据信，镰状细胞病 (SCD) 患者的大部分临床变异可能是由于 遗传决定的，源于与基本相互作用的“上位”基因的共同遗传 镰状缺陷来改变疾病的病理生理学。我们最近进行了一项初步研究，比较了 对 103 名儿童中几种常见血型多态性与 SCD 严重程度的遗传情况进行了研究，发现 Lewis 阴性 Le(a-b-) 表型与 2 倍高的住院率相关 与 Le(a+b-) 和 Le(a-b+) 患者相比，SCD 相关并发症。 Le(a-b-) 表型也 已知与缺血性心脏病 (IHD) 风险增加 2 倍相关。目前还没有机制 已被确定，但我们假设 Lewis RBC 表型与 SCD 之间的关联 严重程度可能是由血浆唾液酸 I-Lewisa (sLea) 水平的差异介导的，唾液酸 I-Lewisa 是一种高亲和力 选择素配体。

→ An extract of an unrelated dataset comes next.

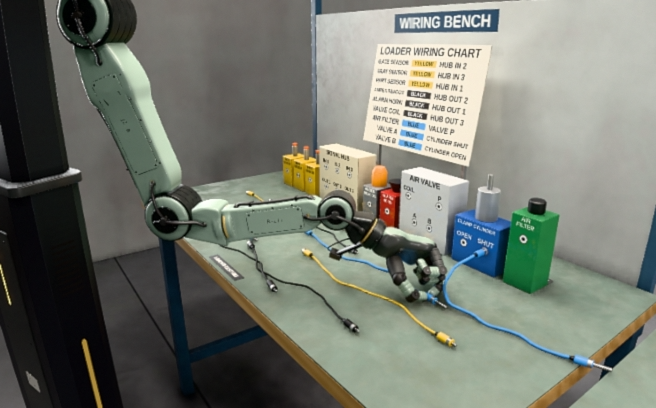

这项多中心合作研究的目标是：a) 确认我们的 对来自多个中心的较大儿童群体的初步研究结果； b) 判断是否.-_ Lewis(a-b-) 表型也与成人疾病的严重程度相关； c) 确定是否 Lewis 表型或血浆 sLea 水平可预测特定类型的并发症（例如中风、ACS）； d) 至 确定 Lewis 的作用是否独立于 HbF、β-珠蛋白单倍型和 α 地中海贫血； e) 至 寻找其他血型多态性（例如 Duffy、MNS）与 SCD 疾病严重程度之间的联系。 Lewis 抗原状态将与其他 20 种血型抗原一起通过血清学方法确定。我们将 还通过 PCR-RFLP 进行 Se 和 Le 基因分型，并通过 ELISA 定量血浆 sLea。疾病严重程度 数据将通过标准化报告表格收集并输入 CSCC 通用数据库。这是 预计将从数据库中获得许多患者的回顾性数据。参与情况 该项目中的多个中心至关重要，因为它需要收集高质量的临床数据 大量患者。鉴于我们的地区与 Le(a-b-) 相关的住院人数大幅增加 初步研究中，我们相信该标记物可能有助于作为 SCD 严重程度的早期预测因子，并且可能 帮助针对高危 SCD 患者采取积极干预措施（BMT、慢性输血）。